Brazil’s former President Luiz Inacio Lula da Silva turned himself in to federal police on Saturday, after supporters tried to prevent him from handing himself over to the authorities.
After supporters blocked his vehicle, Lula left the headquarters of the Metalworkers’ Union in this city in Sao Paulo state on foot, reports Xinhua.
The embattled former head of state had spent the last two nights in the building, where he began his political career as a union leader.
Lula, who insists he is innocent of wrongdoing, denied that he was trying to evade justice by ignoring a judge’s order to surrender to federal police, after his lawyers lost their latest appeal against their client’s 12-year sentence for alleged corruption.

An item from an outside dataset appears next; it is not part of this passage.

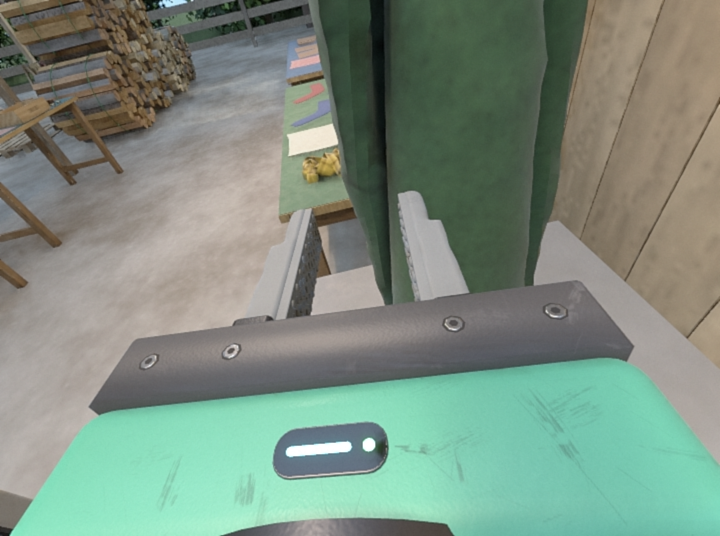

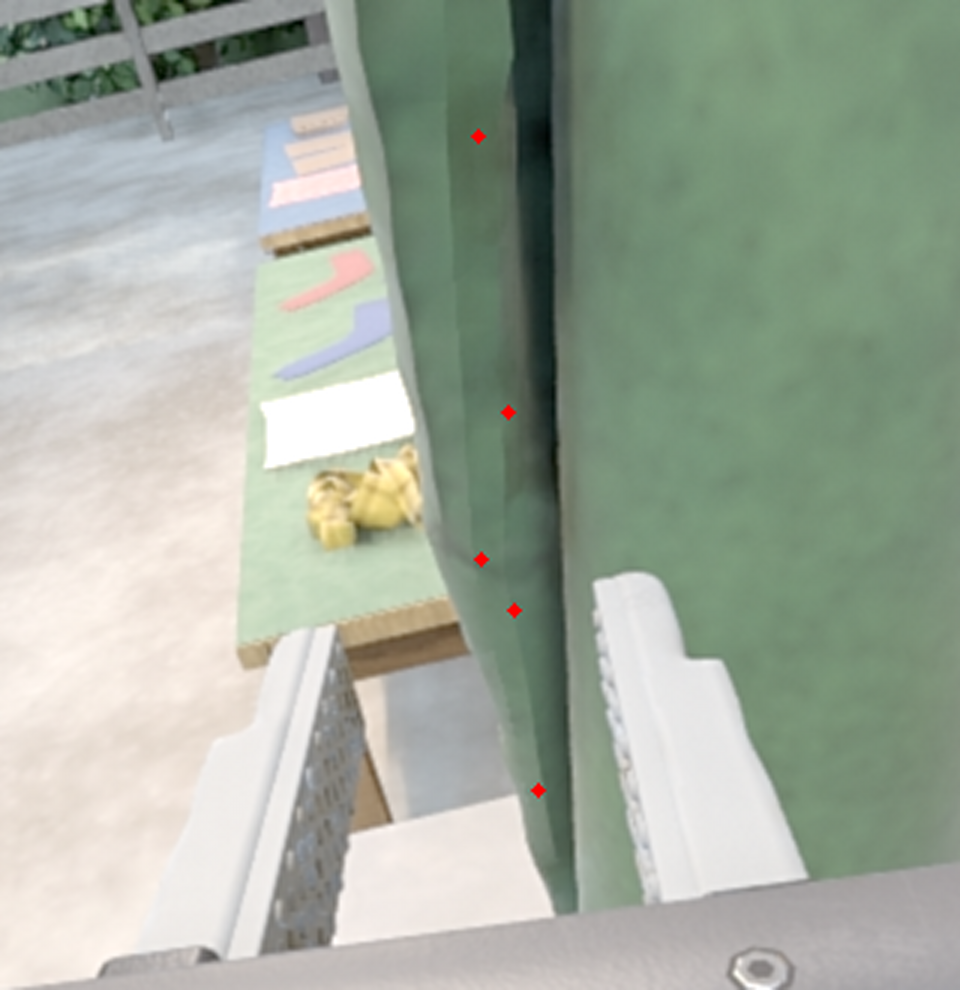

The two-time president was accompanied by leaders of his left-leaning Workers’ Party and his successor and protégé Dilma Rousseff, who was impeached in 2016, as well as several leftist presidential candidates running in October elections.
Lula’s hopes of running for re-election were dashed this week with the decision that he must begin serving his sentence, despite pending appeals.
He has maintained the charges that he accepted the gift of a luxury apartment from construction giant Odebrecht (now called OAS S.A) in return for government building contracts were politically motivated to prevent Brazil’s leading progressive candidate from taking part in the electoral process.